AFI Checklist Nearing Completion
So I figure not every post by me will be RUNNERS-related. As a blog, I thought it might be nice to also include some random daily bits. But I’m curious to hear what you all think. If you like the daily bits, please let me know. If you’d rather I just stick to RUNNERS news, feel free to chime in. Now onto the post…
Way back in 2000, I printed out a list of the AFI (American Film Institute) Top 100 Movies of all time (they updated the list in 2007, but I’m going off of the original version). Since then, I’ve slowly been working my way through the list and I’m currently about a dozen away from having watched all 100 movies .

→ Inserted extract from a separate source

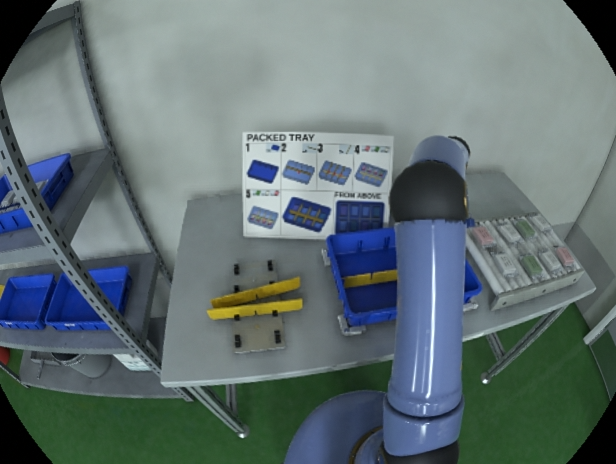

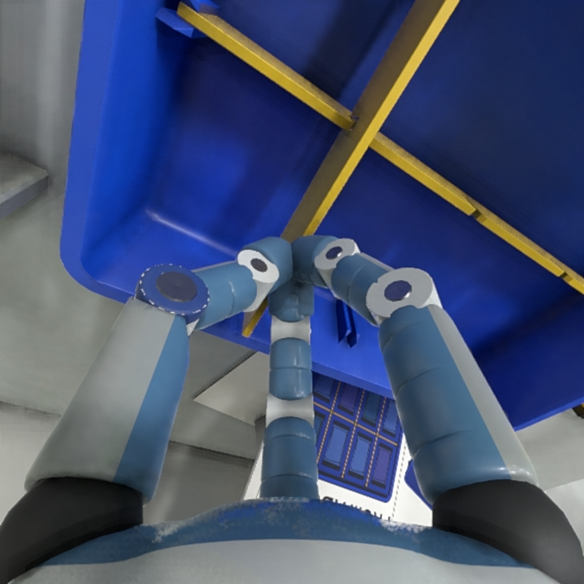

My wife calls these “homework movies” and isn’t terribly interested in many of them, so while she’s out of town at the Game Developer’s Conference in San Francisco this week, I thought I’d try to plow through some of the remaining movies. Last night I watched “Birth of a Nation,” a 3-hour silent movie from 1915 about two families during the Civil War and Reconstruction period.

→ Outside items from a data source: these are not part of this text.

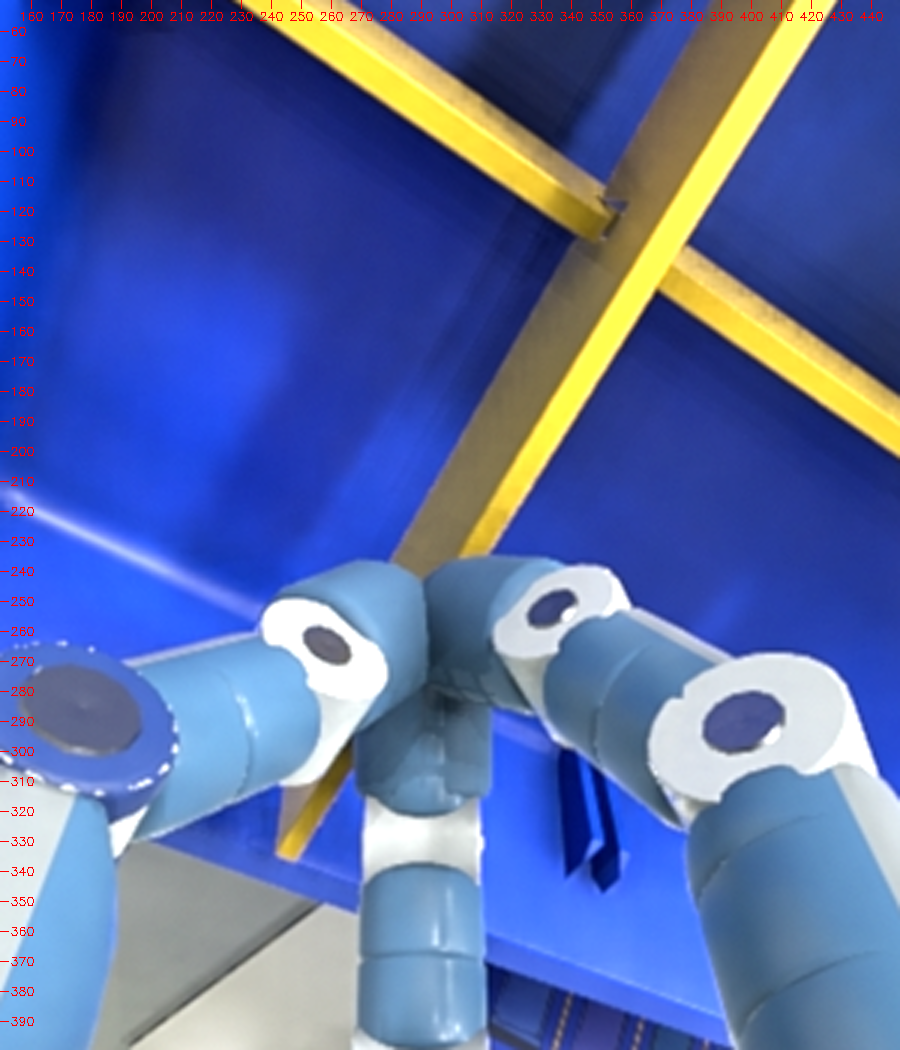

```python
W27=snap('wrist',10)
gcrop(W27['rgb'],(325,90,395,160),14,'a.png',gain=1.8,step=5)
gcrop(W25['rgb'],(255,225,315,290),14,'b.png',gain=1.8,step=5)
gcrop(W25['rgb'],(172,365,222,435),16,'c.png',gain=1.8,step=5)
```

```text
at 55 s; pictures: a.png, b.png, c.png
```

Wow. Talk about a time capsule, and not in a particularly good way. There’s something to be said about a movie where the Ku Klux Klan emerges as the heroic cavalry to save the white underdogs from oppression by the political and social powerhouse of the black populace. Weird. At times, I felt like I was watching some sci-fi movie about an alternate, mirror-universe Earth. I was almost expecting someone at the end to find a half-buried black Statue of Liberty sticking up out of the sand.
Anyway, I’m glad I watched it, but as far as silent movies go, I’ll probably stick with the Chaplin stuff.

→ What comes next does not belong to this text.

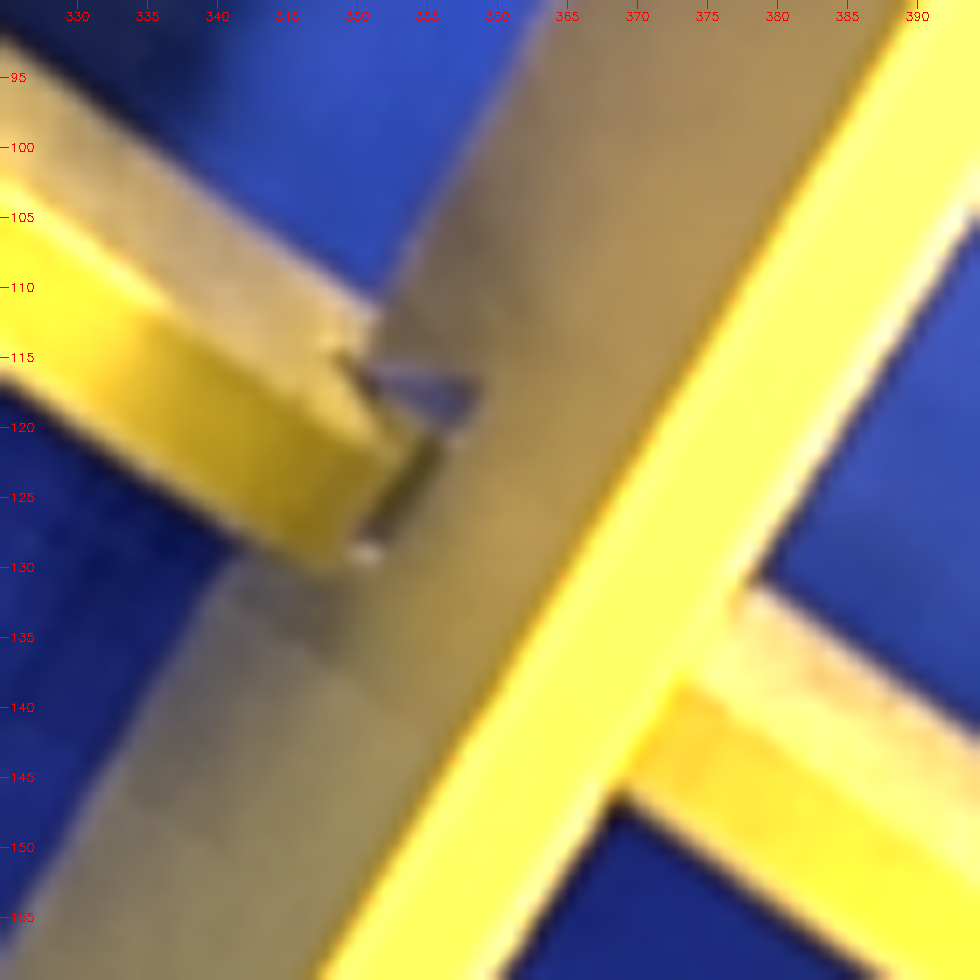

Homework movies is such a great way to describe them. I can’t stand Gone with the Wind, and I think Citizen Kane is a bit over-rated, but I really love Casablanca.
I definitely find that some hold up really well and others, not so much. And I’m finding that I only really like movies with an actual “story” or “plot.” I really don’t care for “snapshot” movies that are just a series of seemingly random events that just show what life is like for a character without there being any actual structured plot to tell. For instance, I didn’t really like Midnight Cowboy, Easy Rider, or MASH. These all just seemed like collections of random occurrences, none of which added or subtracted anything important from any overall story, and then the movie ended. Not my cup of tea.
But then there are movies like High Noon, Stagecoach, To Kill a Mockingbird, African Queen, West Side Story, etc, and those I actually enjoyed quite a bit.
I found Touch of Evil to be far more engaging than Citizen Kane. I’ve always thought that it capitalized on Welles’ age and experience in a way Kane could not — because he was, like, 13 when he made it. Touch of Evil feels like a beaten, hopeless man’s view of the world, which isn’t so much a different intention than Kane, but Welles had actually experienced that feeling by the time he started Touch of Evil, which, I think, makes all the difference.
“Birth of a Nation” is definitely a chore to watch. I saw in a film class in college. DW Griffith is lauded with being the first person to turn the camera during a shot. That’s the historical value of the movie.